Галерейная социология от берлинского куратора Игоря Зайделя 6

Поговорим о клиенте. Предположим, вам посчастливилось встретиться с таким, который мечтал с детства стать пчеловодом, а стал судоторговцем – ну и рисуйте пчелок, пока вам плохо не станет или у него стены дома не закончатся. Здесь вам даже не понадобится галерист, вам этой работы хватит на 10 лет. Но с корпоративным клиентом так не получится (а после определенного роста художник без корпоративного клиента не может). Человек владеет бизнесом, и у него есть социальное лицо. Если он начнет выставлять какое-то безумие с выпотрошенными трупами, то пострадает его социальное лицо как предпринимателя и бизнес начнет идти вниз. Поэтому у таких людей всегда есть человек, который занимается пиаром и говорит бизнесмену: «Мы понимаем твое пристрастие к пчелкам, но должны еще в экспозиции галереи не обделить тех, кто любит муравьев». Общество уже требует совершенно другого, иными словами – и вы должны это уметь искать и находить.

В Советском Союзе был корпоративный клиент в виде государства, который делал заказ: «Вася, давай сталеваров так чтоб помускулистей, и с ними еще пару доярочек». Если условный Вася говорил, что ненавидит сталеваров, то он становился нонконформистом. Сейчас ничего не поменялось, просто этих заказчиков уже 20, 30, 40… И каждый из них говорит, что он хочет видеть от художника. Я к чему:

Свобода творчества это наивная, фиктивная идея, которая почему-то с 1991 года осталась жить в Восточной Европе на контрасте с тем тоталитарным состоянием, которое было.
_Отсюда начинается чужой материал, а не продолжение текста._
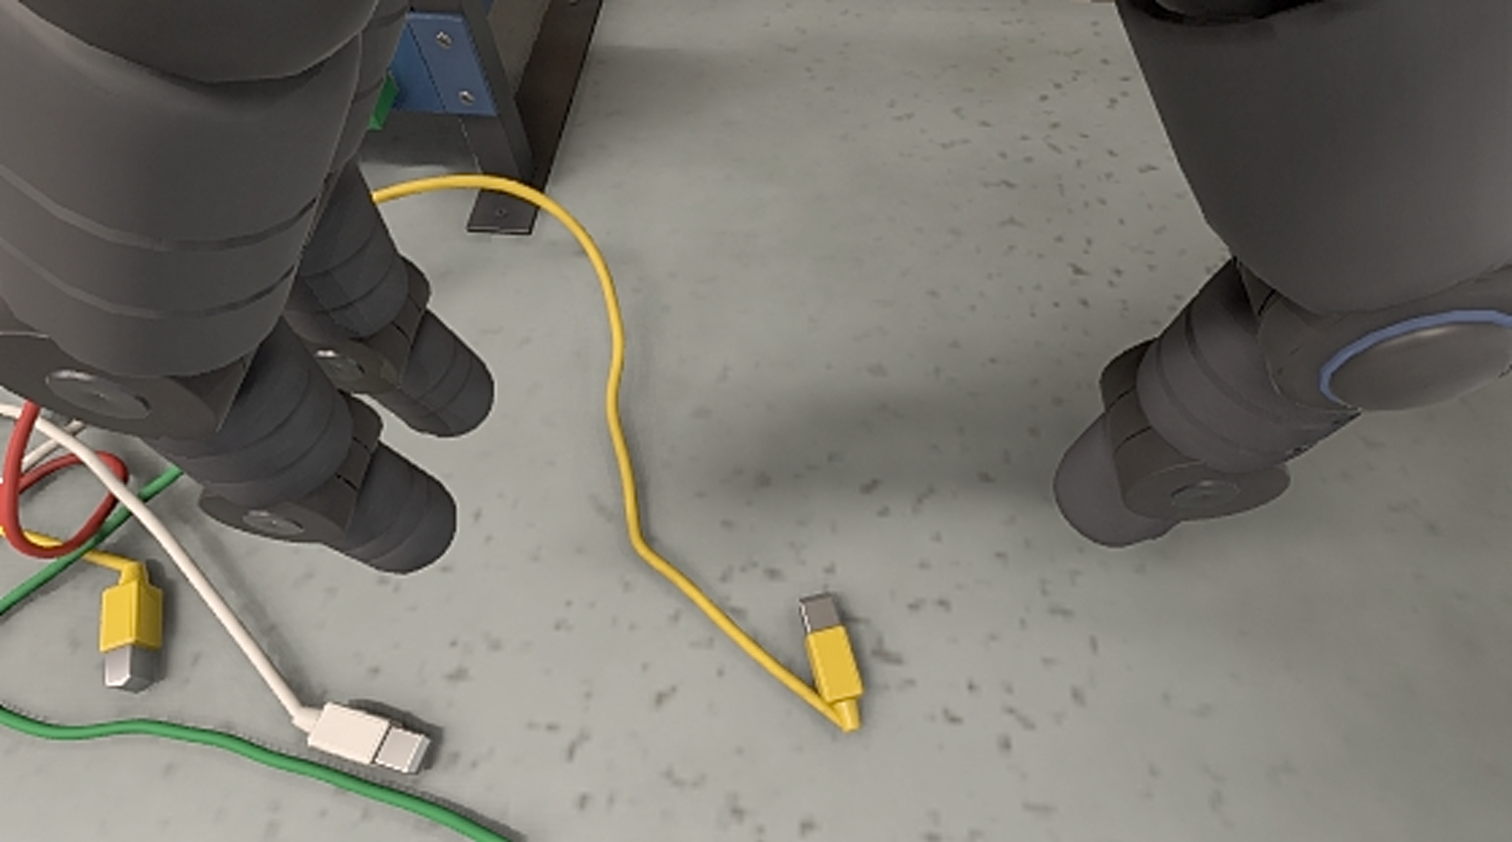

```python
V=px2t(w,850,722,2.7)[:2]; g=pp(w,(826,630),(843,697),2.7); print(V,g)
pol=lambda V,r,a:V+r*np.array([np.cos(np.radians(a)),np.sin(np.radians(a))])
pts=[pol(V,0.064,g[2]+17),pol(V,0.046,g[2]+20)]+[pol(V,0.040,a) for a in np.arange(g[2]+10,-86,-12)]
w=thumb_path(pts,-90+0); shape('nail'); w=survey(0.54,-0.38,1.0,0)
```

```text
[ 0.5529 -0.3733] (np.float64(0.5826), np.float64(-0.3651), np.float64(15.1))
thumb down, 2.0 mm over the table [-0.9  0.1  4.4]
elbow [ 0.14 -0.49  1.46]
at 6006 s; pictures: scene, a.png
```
У нас в Западной Европе нет никакой свободы творчества, есть много заказчиков, под которых нужно подстроиться. Существует больше выбора, какой заказ выполнять, но все равно ты его выполняешь. Есть социальный лифт, а есть социальный мусоропровод: если художник работает в стол, он никому не нужен. Если он не входит ни в одну из существующих страт, он исчезает. Эта иллюзия о свободе творчества нелепа и вредна. Если хотите взаимодействовать, то вам надо понимать, с каким клиентом вы работаете: социальным, корпоративным, частным. Иначе это странное занятие, которое рассчитано на борьбу с личными демонами.
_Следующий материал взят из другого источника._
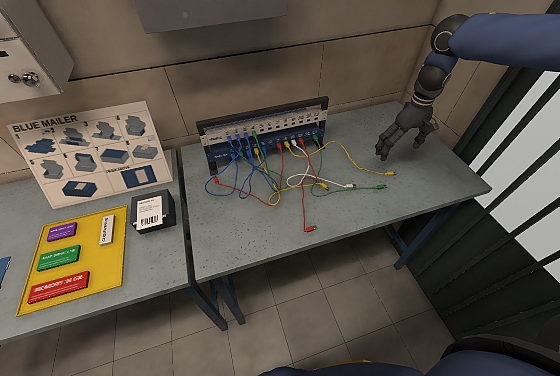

Бороться с внутренними демонами тоже можно, искусство как терапия – чудесная вещь; но, пожалуйста, тогда не лезьте в галереи, вы мешаете профессионалам. Среди 20 человек, кто хотят попасть в галереи, всегда находится пятеро, кто почему-то думает, что они художники, но на самом деле они душевнобольные. Это наша берлинская ситуация.

Галерейная социология от берлинского куратора Игоря Зайделя 7

Не могу обойти такой аспект, как культурно-антропологические и культурно-исторические отличия. Звучит как бред, но мы живем в секуляризированном мире, религии не играют большой роли для нас, мы путешествуем, через интернет видим картинки любых людей из разных других стран. И кажется нам, что мир стал уже глобальным и общим. Нет не стал! Мир очень сильно все же различается. Я говорю конкретно про Западную Европу, в которой живу больше 30 лет и ее понимаю. Искусство у нас является неким маркером: свой-чужой, ты из моей элитарной «тусы» или не из моей – как наколки на зоне.

Основные культурные столпы Германии это протестантизм (лютеранство), иудаизм и ислам. Кажется, что ислам и протестанты такие разные, но на самом деле они невероятно близкие по своему духу. Во-первых, это тупое следование религии: как написано, так мы и будем делать, не задумываясь. Во-вторых, нелюбовь к фигуративному изображению. В протестантской церкви нет картин, только распятие, причем даже изображение Исуса Христа на нем не допускается.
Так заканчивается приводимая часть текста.